At the core of this new knowledge is the plasticity factor, a term that scientists use
to describe the brains amazing ability to constantly change its structure and function in
response to experiences coming in from the outside. They recently discovered chemical
lifesavers inside the brain called neurotrophic factors, which are critical for the
development and maintenance of brain cells. Scientists are searching for ways to replenish
these vital chemicals when they decline with age.
With the growing understanding of how the brain works comes the opportunity to increase
brain power. Who wouldn't want to improve their memory, stop forgetfulness and prevent
Alzheimer's disease and other neurodegenerative disorders. For me this is the best time to
be a science writer because the powerful new tools of molecular biology and genetic
engineering are revolutionizing most fields.
Look what's happened to cancer. Ten or so years ago cancer was thought to be more than
100 different diseases and scientists didn't' t think they would ever understand it. But,
using molecular biology's new tools, they have solved cancer's mystery. Cancer is a
derangement of normal genes. In a sense, we all carry the seeds of our own cancers in our
genetic codes.
How does that happen? Genes that promote cell division can cause cancer when they
forget to turn off. They are like accelerators stuck to the floor. But cancers can also
result when the brakes fail, as when genes that are supposed to regulate cell division
fall asleep on the job.
Turning those same tools loose in neuroscience is producing a similar revolution.
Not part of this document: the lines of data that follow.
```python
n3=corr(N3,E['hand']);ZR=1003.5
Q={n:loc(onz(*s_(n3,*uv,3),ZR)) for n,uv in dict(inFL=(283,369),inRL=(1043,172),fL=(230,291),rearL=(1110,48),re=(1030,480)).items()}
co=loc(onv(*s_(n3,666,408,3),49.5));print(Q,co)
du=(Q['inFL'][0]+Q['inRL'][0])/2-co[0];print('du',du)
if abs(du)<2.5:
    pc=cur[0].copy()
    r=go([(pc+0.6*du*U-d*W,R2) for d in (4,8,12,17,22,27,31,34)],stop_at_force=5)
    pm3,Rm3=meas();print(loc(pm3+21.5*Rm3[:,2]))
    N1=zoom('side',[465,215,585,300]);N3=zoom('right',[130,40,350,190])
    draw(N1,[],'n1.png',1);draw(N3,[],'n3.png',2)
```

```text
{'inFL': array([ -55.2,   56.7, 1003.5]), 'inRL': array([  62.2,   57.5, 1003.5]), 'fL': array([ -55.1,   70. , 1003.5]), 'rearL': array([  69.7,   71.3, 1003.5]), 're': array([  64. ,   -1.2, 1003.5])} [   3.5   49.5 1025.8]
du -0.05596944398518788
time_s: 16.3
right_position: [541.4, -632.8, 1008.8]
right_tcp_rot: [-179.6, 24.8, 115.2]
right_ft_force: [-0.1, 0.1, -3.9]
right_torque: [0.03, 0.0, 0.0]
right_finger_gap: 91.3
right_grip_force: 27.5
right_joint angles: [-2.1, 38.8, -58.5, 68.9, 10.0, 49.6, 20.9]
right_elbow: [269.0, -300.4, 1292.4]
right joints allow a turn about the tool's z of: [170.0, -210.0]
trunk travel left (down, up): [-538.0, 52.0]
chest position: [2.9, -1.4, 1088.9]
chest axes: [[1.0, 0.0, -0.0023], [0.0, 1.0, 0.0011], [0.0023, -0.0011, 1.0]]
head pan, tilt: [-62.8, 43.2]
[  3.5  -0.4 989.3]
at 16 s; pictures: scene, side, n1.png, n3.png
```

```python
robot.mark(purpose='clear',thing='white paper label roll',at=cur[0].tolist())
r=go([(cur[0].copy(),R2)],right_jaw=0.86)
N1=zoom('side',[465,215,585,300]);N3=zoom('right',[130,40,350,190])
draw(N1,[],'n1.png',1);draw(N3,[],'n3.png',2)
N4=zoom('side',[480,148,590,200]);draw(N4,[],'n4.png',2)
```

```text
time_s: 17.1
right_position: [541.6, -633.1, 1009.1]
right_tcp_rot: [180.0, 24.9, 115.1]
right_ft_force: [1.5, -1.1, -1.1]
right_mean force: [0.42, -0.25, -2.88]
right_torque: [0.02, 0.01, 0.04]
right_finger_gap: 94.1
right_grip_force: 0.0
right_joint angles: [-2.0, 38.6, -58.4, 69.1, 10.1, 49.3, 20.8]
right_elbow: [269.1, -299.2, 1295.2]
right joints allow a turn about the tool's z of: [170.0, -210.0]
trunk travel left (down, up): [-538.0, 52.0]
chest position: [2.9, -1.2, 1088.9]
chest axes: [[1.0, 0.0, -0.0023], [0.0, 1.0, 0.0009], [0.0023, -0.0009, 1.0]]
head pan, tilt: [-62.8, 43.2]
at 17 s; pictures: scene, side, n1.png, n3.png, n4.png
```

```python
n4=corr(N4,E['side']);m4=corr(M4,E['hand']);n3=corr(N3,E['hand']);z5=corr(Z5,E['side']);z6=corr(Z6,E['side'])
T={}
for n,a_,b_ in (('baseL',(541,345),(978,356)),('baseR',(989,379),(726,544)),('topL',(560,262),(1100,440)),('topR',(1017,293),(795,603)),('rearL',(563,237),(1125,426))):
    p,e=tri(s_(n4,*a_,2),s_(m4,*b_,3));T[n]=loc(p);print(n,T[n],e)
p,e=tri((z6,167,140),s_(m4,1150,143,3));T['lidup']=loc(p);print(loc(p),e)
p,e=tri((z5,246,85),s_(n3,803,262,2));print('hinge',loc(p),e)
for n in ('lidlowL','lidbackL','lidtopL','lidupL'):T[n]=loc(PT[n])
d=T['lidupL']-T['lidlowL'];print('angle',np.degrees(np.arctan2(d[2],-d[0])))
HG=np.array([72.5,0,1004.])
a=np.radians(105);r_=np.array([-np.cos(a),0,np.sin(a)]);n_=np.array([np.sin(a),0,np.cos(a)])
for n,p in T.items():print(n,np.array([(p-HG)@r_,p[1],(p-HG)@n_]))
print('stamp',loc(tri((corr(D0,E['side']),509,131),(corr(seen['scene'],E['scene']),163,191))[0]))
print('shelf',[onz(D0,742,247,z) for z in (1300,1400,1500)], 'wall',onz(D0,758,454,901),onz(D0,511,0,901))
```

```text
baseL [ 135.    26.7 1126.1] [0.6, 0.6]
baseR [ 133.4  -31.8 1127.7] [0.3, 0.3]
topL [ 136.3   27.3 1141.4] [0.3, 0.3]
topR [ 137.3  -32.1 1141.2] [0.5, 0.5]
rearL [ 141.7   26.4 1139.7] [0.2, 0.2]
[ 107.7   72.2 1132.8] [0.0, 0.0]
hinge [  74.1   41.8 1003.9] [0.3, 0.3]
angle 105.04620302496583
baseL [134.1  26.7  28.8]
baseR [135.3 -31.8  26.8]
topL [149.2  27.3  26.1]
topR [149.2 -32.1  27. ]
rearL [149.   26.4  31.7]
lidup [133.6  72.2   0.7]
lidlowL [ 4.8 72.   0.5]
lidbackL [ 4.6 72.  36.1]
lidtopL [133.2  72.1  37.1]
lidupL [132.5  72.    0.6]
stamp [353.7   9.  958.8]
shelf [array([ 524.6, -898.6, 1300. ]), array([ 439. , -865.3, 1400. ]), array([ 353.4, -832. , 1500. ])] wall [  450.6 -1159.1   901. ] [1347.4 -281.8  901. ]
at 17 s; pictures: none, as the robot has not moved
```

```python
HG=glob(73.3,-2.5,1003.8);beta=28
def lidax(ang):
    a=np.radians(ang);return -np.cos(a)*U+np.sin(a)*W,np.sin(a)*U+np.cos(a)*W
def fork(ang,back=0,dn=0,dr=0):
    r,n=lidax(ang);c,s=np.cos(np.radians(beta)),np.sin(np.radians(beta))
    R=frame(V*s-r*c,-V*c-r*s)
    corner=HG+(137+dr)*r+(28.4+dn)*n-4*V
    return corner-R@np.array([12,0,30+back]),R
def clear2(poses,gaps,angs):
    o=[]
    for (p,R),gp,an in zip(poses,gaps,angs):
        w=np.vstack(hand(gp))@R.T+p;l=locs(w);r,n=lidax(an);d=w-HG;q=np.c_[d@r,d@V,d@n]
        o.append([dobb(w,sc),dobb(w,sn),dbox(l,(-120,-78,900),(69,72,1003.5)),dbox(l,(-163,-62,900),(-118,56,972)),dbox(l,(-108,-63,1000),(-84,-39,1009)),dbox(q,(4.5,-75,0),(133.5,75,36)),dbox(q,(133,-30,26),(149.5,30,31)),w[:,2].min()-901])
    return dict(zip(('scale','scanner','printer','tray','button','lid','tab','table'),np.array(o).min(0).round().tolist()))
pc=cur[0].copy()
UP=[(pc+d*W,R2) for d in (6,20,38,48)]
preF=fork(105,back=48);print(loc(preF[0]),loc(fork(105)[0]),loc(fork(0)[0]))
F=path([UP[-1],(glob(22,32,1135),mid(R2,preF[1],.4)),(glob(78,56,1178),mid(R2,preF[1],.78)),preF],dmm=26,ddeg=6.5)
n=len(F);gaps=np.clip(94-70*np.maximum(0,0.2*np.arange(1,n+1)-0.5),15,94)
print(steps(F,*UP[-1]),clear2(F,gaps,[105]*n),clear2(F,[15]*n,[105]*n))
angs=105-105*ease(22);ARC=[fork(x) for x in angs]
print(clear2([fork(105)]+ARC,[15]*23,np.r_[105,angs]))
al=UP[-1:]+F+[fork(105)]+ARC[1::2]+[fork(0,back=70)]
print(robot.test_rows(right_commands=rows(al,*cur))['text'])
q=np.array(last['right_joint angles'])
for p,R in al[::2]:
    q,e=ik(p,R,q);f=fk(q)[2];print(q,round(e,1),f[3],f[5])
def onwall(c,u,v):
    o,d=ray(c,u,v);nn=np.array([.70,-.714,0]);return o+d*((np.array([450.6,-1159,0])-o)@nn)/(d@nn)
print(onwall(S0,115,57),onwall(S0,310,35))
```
Scientists have learned more about the brain in the past 5 years than in the last 100. The
explosion of new knowledge has led scientists to a greater understanding of the brain's
biology and to finding potential causes of violence. What we thought we knew about the
relationship between a deprived or bad upbringing and the increased risk of criminal
behavior is now being traced to the brain's chemistry. It is the biological smoking gun of
violence. We are now finding the molecular answers to the things that happen to the brain
that we could only grope for with older techniques - such as psychology, psychiatry, and
sociology.
Now we can see thoughts with new imaging devices that can spy on the living, working
brain, and we can eavesdrop on individual brain cells to listen to their chatter. With
this new technology we can begin to understand through genes, chemistry and experience the
sayings, which were based only on observation, "the child is father to the man"
and "as the twig is bent, so grows the tree." It also is evident now why a child
can easily learn a new language in a foreign country, if he or she does so at the age when
the brain cells that process language are being wired.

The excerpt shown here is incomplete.